Author / translator Andrea Bandelli

Cos’è la nanotecnologia?
La nanotecnologia è un vasto settore che include tutte le attività a livello atomico e molecolare (o, più precisamente, fra 1 e 100 nanometri) che possano trovare applicazione nel mondo reale. Molti, riconoscendo questa grande diversità, preferiscono parlare di «nanotecnologie» piuttosto che di «nanotecnologia».

Esiste una caratteristica che accomuna molte nanotecnologie: la possibililtà di sfruttare le proprietà specifiche che i materiali manifestano in questa scala dimensionale.
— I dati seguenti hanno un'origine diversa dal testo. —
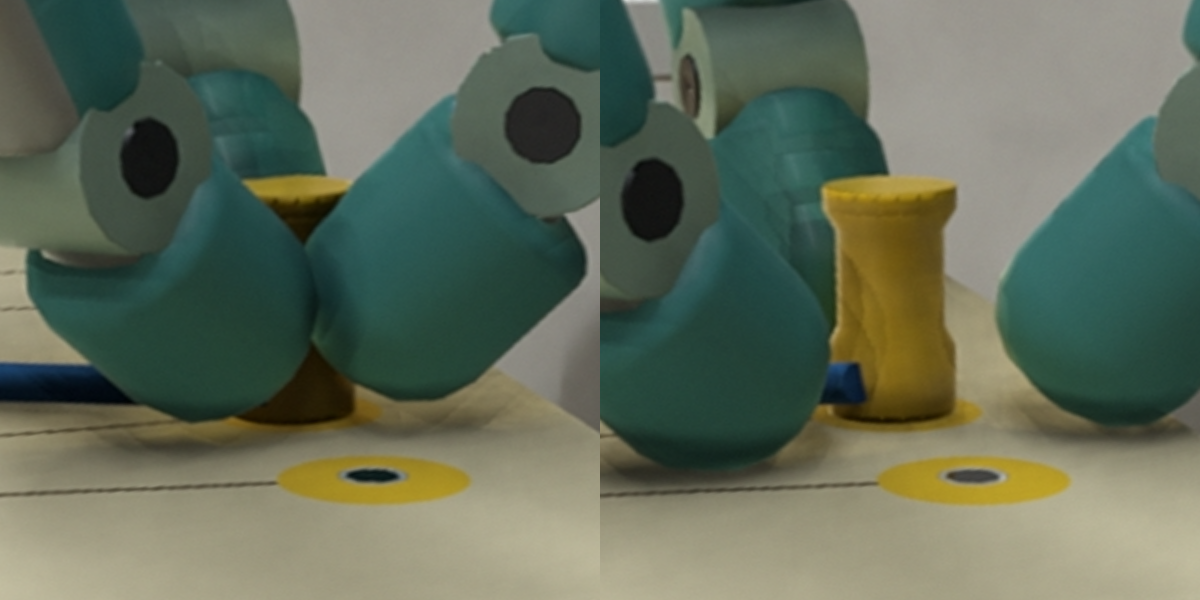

Per esempio, riducendo un determinato volume di un materiale alle sue particelle a nanoscala, si aumenta notevolmente la sua superficie, il che rende il materiale più reattivo (è per questa ragione che lo zucchero a velo si scioglie più rapidamente dello zucchero granulato). Inoltre, grazie alle loro dimensioni, le nanoparticelle possono entrare nelle cellule di un corpo o passare attraverso la pelle.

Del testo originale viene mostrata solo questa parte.